There were 64 households, of which 37.5% had children under the age of 18 living with them, 65.6% were married couples living together, 9.4% had a female householder with no husband present, 4.7% had a male householder with no wife present, and 20.3% were non-families. 15.6% of all households were made up of individuals, and 4.7% had someone living alone who was 65 years of age or older. The average household size was 2.70 and the average family size was 3.04.

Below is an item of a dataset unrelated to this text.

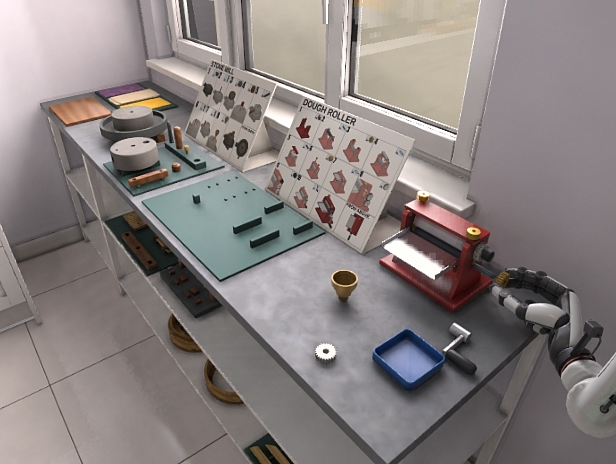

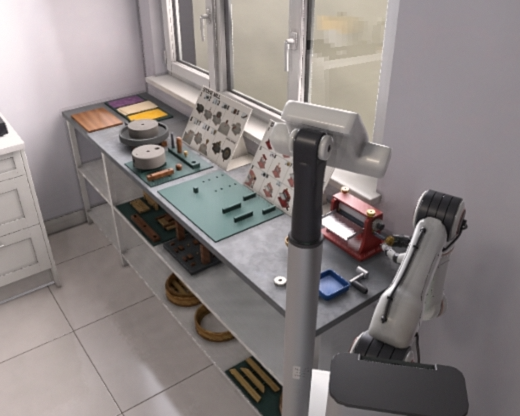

The median age in the city was 37.2 years. 26% of residents were under the age of 18; 8.1% were between the ages of 18 and 24; 24.8% were from 25 to 44; 30% were from 45 to 64; and 11% were 65 years of age or older. The gender makeup of the city was 53.2% male and 46.8% female.

===2000 census===
As of the census of 2000, there were 170 people, 62 households, and 45 families living in the city. The population density was 1,304.0 PD/sqmi. There were 66 housing units at an average density of 506.2 /sqmi. The racial makeup of the city was 98.24% White, 0.59% Asian, 1.18% from other races. Hispanic or Latino of any race were 1.76% of the population.

There were 62 households, out of which 38.7% had children under the age of 18 living with them, 64.5% were married couples living together, 4.8% had a female householder with no husband present, and 27.4% were non-families. 22.6% of all households were made up of individuals, and 12.9% had someone living alone who was 65 years of age or older. The average household size was 2.74 and the average family size was 3.24.

In the city, the population was spread out, with 31.2% under the age of 18, 5.9% from 18 to 24, 32.9% from 25 to 44, 18.2% from 45 to 64, and 11.8% who were 65 years of age or older. The median age was 35 years. For every 100 females, there were 107.3 males. For every 100 females age 18 and over, there were 95.0 males.

The median income for a household in the city was $45,417, and the median income for a family was $48,250. Males had a median income of $33,750 versus $19,688 for females. The per capita income for the city was $18,702. None of the population or families were below the poverty line.

==Arts and culture==
Matthew Edel Blacksmith Shop in Haverhill, owned by the State Historical Society of Iowa, holds tours during the summer. The town also has an oratory called Immaculate Conception, whose last regular worship services ended in 2007. Previously a grocery store and tavern, the Haverhill Social Club is today a bar and restaurant where locals frequently gather. At the center of Haverhill is a memorial park.

Residents hold an annual festival called Haverhill Days that celebrate the history of Haverhill, and includes tours of the Matthew Edel Blacksmith Shop.

== Government ==
Haverhill's residents elect their mayor and five city councilors in odd-numbered years, all of whom serve four-year terms.

==Education==
Haverhill is served by the Marshalltown Community School District and has been part of the district since voting to join in 1966, following the closing of Haverhill's independent schools.